Ben küçükken kardeşimle aynı okula giderdik. O, harçlığını hemen bitirirdi, öğlen acıkırdı sonra da yanıma gelirdi. Kendi karnım aç olmasına rağmen ona kıyamadığım için harçlığımı ona verirdim. Onun karnı açken yemek yiyemezdim. Hasta olduğu zaman benim de canım sıkılırdı. O iyileşene kadar oyundan tat alamazdım. İnsan bazen didişmek için bile özlüyor kardeşini arkadaşlar haksız mıyım! Hele hele okulda birileri ona sataşınca koşarak gider kurtarırdım. İnsan kardeşine kıyamıyor ki!
İstiyor ki topladığı elmalardan kardeşi de yesin. Aman o düşmesin, canı acımasın, üzülmesin. Kardeşlik çook başka çook güzel. Tamam kabul ediyorum bazen insanı çok sinir ediyorlar. E şimdi hiç kavga etmiyoruz desem, doğru olmaz. Sizden gerçeği saklayamam. Yine de ona kimsenin zarar vermesini istemem arkadaşlar. Siz de istemezsiniz biliyorum!
Bir şey daha biliyorum; insan sadece aynı babadan diye kardeş olmaz. Aynı kandan olmak kadar aynı dinden olmak da bizi kardeş yapar. Müslüman kardeşlerimiz de canımızın bir parçasıdır. Biz Müslümanlar dünyanın dört bir yanında yaşayan ama birbirini tamamlayan kimseleriz. Kabe’de mesela hep beraber olunca ne kadar da güzeliz!
Hani Rasulullah (sav) diyor ya “Mü’minler birbirlerini sevmekte, birbirlerine acımakta ve birbirlerini korumakta bir vücuda benzerler. Vücudun bir uzvu hasta olduğu zaman, diğer uzuvlar da bu sebeple uykusuzluğa ve ateşli hastalığa tutulurlar.” Bu yüzden aynı mahallede aynı okulda olmasak da kardeşlerimizin sevinci sevincimiz, derdi derdimiz olur.
Çoook Müslüman kardeşimiz var zorluklar içinde olan ama ben size Mescid-i Aksa’nın avlusunda, en güçlü askerleri aratmayan kardeşlerimizden bahsetmek istedim. İnşallah oraya gidince onlarla sıkı bir maç yaparsınız ama dikkat edin çook hızlı koşuyorlar! Bana kalırsa namazları hiç bekletmeden kıldıkları için bacaklarına fazladan bir güç yüklenmiş gibi. Yenmek bayyaa zor. Açıkçası yenilmek bile tatlı. Öyle güzel oluyor oynamak!
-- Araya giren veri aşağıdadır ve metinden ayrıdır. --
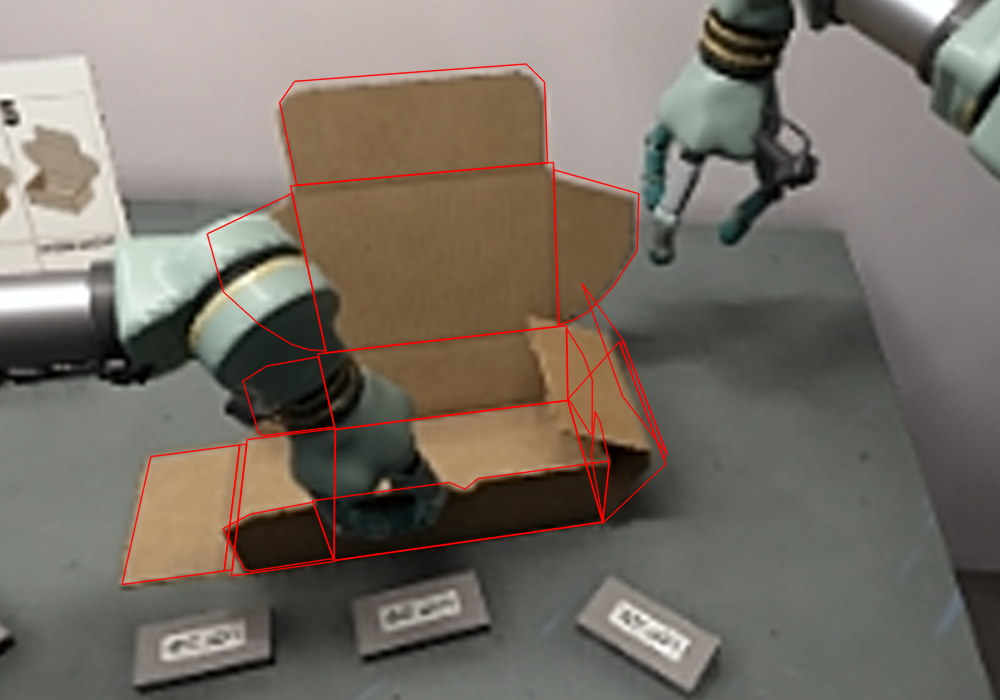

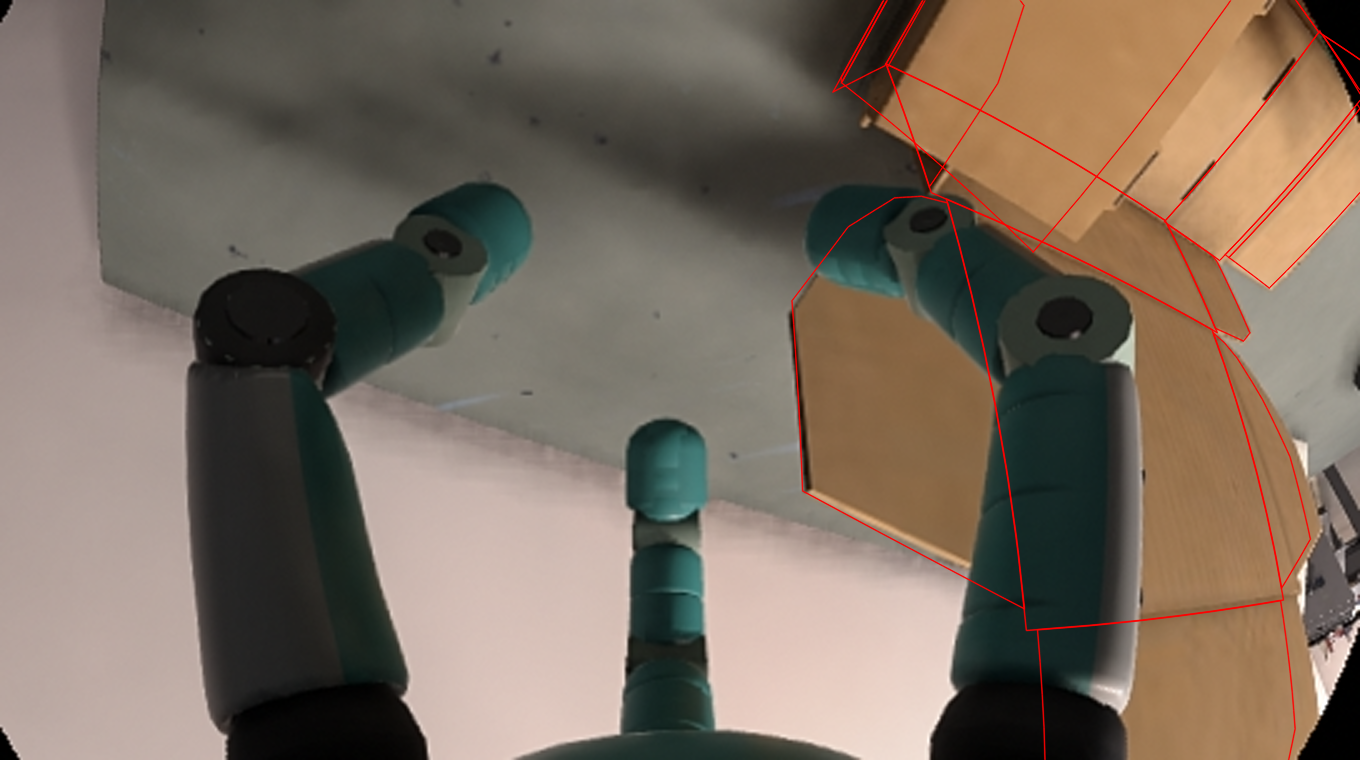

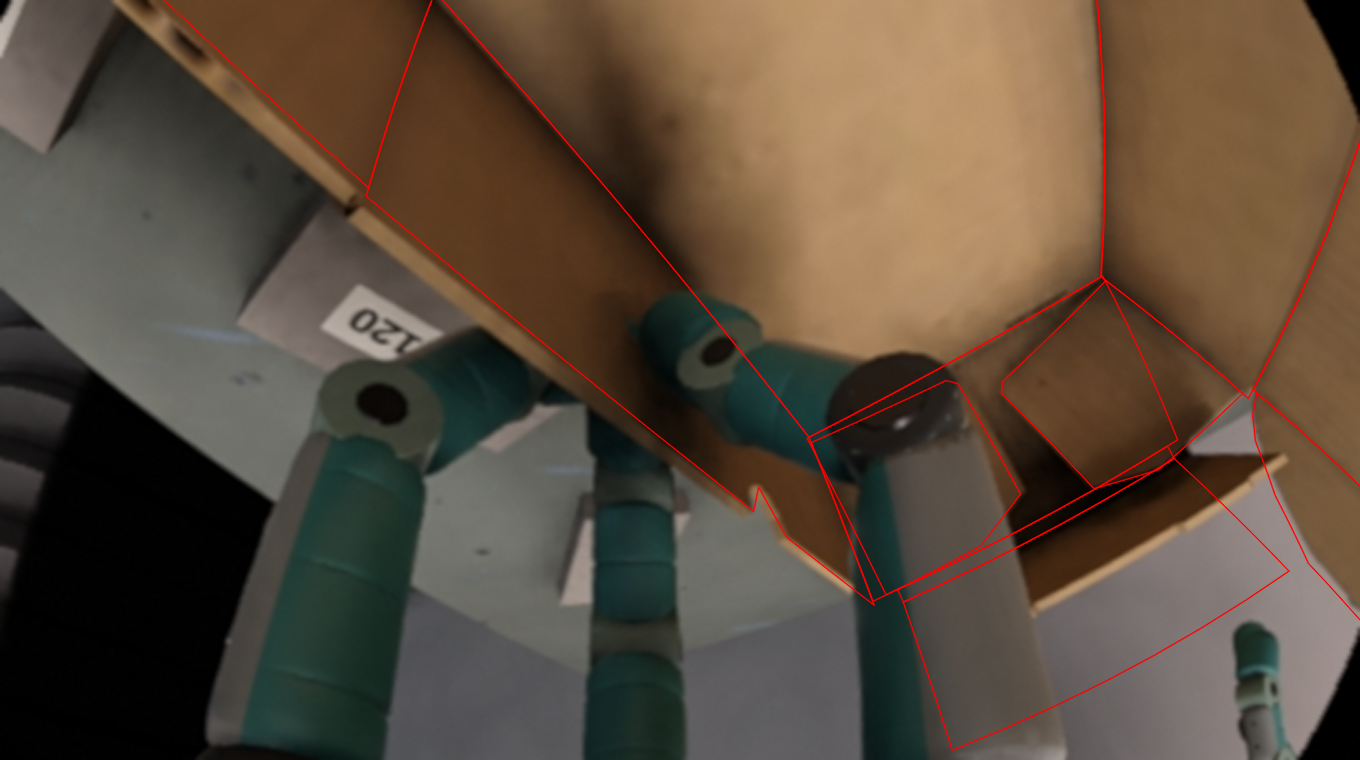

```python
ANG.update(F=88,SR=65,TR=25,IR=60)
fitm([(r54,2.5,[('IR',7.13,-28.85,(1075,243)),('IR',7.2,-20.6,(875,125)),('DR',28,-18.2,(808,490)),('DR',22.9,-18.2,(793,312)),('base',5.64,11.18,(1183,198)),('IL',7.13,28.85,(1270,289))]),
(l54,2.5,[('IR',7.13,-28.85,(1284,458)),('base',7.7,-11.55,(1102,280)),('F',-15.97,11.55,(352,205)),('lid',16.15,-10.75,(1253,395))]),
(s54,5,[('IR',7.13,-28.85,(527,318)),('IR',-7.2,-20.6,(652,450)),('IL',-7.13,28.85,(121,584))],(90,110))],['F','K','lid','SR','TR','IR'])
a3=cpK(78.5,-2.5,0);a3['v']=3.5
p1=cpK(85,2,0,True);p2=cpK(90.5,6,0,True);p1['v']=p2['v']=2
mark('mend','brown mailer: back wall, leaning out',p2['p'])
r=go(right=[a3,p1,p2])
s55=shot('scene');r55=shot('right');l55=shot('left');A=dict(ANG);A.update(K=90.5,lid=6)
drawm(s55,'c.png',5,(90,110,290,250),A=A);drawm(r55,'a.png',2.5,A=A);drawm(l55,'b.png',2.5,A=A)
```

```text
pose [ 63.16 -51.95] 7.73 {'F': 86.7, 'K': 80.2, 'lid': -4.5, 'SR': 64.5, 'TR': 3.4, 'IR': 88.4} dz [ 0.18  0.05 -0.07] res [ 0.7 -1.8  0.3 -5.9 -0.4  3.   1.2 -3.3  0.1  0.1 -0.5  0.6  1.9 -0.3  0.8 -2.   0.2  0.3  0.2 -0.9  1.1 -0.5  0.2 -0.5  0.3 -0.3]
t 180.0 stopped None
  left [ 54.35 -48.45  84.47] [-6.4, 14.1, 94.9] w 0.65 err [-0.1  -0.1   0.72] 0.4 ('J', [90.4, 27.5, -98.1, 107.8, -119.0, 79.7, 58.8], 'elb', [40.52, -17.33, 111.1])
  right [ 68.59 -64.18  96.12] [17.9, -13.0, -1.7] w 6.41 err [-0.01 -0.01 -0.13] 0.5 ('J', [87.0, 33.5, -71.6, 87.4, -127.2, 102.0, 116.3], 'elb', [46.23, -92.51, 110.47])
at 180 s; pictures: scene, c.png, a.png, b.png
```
Biliyor musunuz, Kudüs’te doğan ve Mescid-i Aksa’ya girmesi yasak olan kardeşlerimiz var. Biz başka ülkeden gelip girebiliyorken, onlar ezan sesini duyup avluya giremiyor. Bütün Filistin halkı için geçerli değil bu kural. Ama bir kısmı için de çok kahredici. Bizim gidip orada namaz kılmamız yasak değilken ve başka nelere hem zaman hem para buluyorken gitmemek, olacak iş mi arkadaşlar…
Mescid-i Aksa’daki kardeşlerimiz; zorluklara, sıkıntılara, tehlikelere rağmen Aksa’mızı korumak için orayı terk etmiyorlar. Ne para ne güç, onları hiçbir şey yıldırmıyor. Herkes sürekli Kur’an okuyor ve ellerinde ne varsa ikram ediyor. Bir de.. bizi görünce gözlerinin içi gülüyor. Nasıl seviniyorlar bir görseniz şaşar kalırsınız. Mehmet Esmer dayım hepimizi götürünce ne demek istediğimi anlayacaksınız. Bizim oraya gitmemiz onlara umut ve güç oluyor. Zorluklarına biraz olsun hafiflik oluyor. Kardeşleri olarak gülümsemek, orada namaz kılmak, cemaate dahil olmak, ellerini tutmak, sohbet etmek; onlara nasıl moral oluyor bir bilseniz.
E arkadaşlar, kardeşlerimizi bu şerefli yükünü biraz olsun bölüşmemiz gerekmez mi? Bu kadarını olsak yapmamız gerekmez mi? Nasıl ki onlar orada direniyor, bizim de oraya gidip onları sevindirmek, ellerinden tutmak kardeşliğimizin gereği değil mi? Yine çok heyecanlandım, kusura bakmayın. Mümkün olsa şimdi uçup gideceğim! Tutmayın beniiiiii!